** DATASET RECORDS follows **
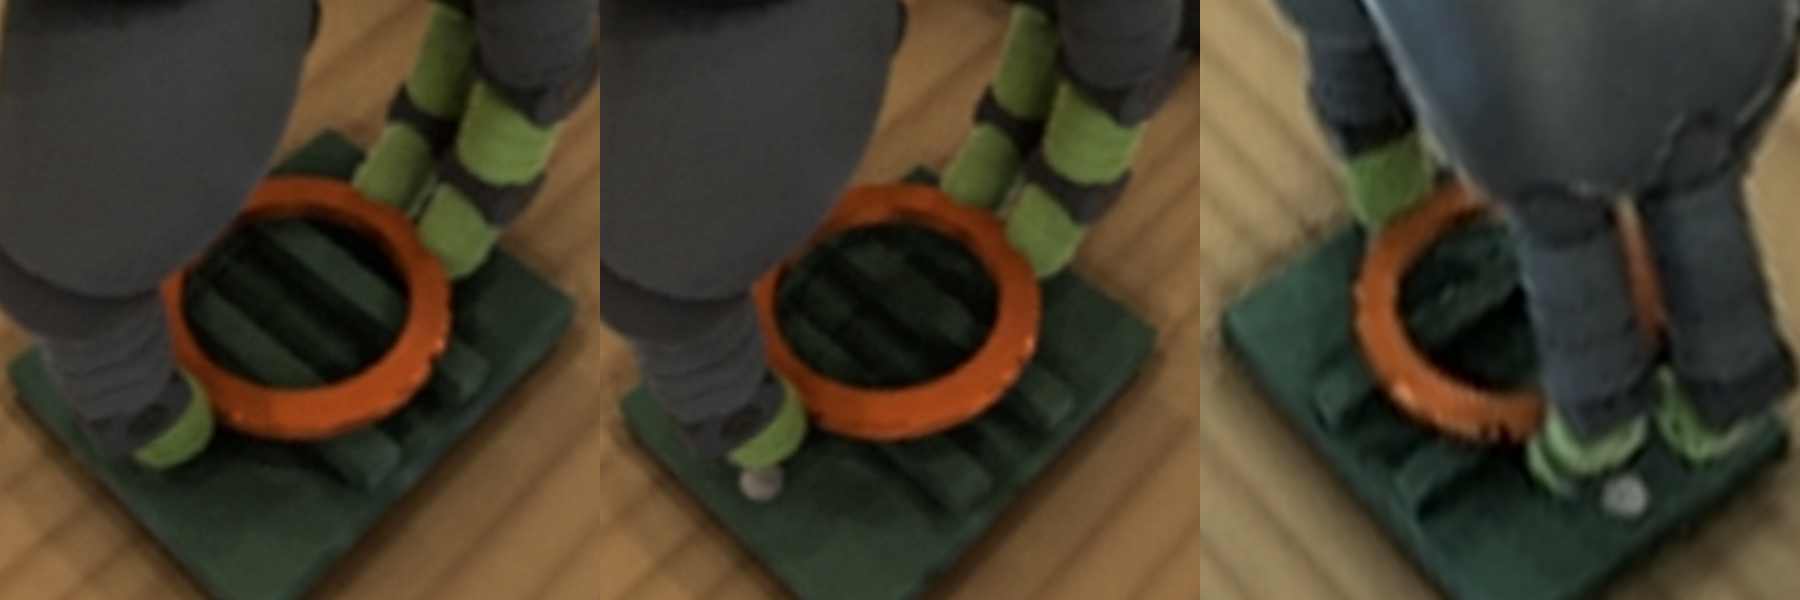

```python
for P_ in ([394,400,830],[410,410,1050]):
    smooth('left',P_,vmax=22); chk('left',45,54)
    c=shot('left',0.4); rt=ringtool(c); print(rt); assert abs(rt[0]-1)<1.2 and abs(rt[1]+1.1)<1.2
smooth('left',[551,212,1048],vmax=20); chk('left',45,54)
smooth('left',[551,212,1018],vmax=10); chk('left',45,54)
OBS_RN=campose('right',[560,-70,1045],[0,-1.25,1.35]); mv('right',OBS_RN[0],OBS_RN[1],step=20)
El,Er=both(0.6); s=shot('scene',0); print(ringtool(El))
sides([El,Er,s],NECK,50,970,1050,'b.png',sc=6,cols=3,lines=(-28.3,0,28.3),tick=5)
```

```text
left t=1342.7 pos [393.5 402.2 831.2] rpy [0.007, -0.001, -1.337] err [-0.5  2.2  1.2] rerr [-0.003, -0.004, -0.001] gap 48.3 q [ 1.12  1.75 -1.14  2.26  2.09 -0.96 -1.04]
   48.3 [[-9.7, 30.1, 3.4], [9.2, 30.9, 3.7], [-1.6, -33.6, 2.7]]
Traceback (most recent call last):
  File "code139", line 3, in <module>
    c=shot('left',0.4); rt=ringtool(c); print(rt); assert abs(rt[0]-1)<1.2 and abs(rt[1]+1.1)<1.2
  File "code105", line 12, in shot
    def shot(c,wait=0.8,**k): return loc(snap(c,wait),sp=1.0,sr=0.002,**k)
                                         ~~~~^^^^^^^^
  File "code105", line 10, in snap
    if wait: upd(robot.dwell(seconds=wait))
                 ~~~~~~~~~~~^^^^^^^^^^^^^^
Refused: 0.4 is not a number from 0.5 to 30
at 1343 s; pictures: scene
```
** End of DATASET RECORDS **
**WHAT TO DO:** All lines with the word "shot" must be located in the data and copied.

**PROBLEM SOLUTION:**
    c=shot('left',0.4); rt=ringtool(c); print(rt); assert abs(rt[0]-1)<1.2 and abs(rt[1]+1.1)<1.2
El,Er=both(0.6); s=shot('scene',0); print(ringtool(El))
    c=shot('left',0.4); rt=ringtool(c); print(rt); assert abs(rt[0]-1)<1.2 and abs(rt[1]+1.1)<1.2
  File "code105", line 12, in shot
    def shot(c,wait=0.8,**k): return loc(snap(c,wait),sp=1.0,sr=0.002,**k)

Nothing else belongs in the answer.